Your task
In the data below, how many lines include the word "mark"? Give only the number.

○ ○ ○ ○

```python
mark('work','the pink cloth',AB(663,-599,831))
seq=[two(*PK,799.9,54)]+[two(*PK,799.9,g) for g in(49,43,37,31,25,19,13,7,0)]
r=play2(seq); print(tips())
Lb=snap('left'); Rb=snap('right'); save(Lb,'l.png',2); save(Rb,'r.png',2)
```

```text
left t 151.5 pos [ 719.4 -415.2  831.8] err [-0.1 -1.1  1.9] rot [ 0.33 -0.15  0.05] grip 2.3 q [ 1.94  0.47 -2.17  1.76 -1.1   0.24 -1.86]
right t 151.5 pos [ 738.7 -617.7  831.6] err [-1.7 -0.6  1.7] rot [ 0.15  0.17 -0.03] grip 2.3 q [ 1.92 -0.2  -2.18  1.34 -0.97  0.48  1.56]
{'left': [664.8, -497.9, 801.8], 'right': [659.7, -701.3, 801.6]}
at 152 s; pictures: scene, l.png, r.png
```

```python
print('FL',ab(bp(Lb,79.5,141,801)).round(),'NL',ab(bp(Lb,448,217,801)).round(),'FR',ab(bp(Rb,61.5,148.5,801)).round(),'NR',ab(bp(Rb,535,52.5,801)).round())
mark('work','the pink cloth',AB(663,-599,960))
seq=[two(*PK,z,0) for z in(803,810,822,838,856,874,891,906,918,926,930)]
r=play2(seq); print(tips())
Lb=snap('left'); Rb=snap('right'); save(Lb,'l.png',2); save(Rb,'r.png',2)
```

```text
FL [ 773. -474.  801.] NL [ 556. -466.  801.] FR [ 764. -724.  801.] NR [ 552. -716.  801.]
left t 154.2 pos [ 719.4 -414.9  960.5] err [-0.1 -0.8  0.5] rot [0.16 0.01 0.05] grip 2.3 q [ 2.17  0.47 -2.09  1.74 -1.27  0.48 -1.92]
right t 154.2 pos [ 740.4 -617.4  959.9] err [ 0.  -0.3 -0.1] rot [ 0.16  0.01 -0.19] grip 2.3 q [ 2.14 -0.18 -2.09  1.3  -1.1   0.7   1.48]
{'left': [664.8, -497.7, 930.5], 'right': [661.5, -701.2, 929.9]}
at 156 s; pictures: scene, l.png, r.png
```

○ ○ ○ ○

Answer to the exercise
2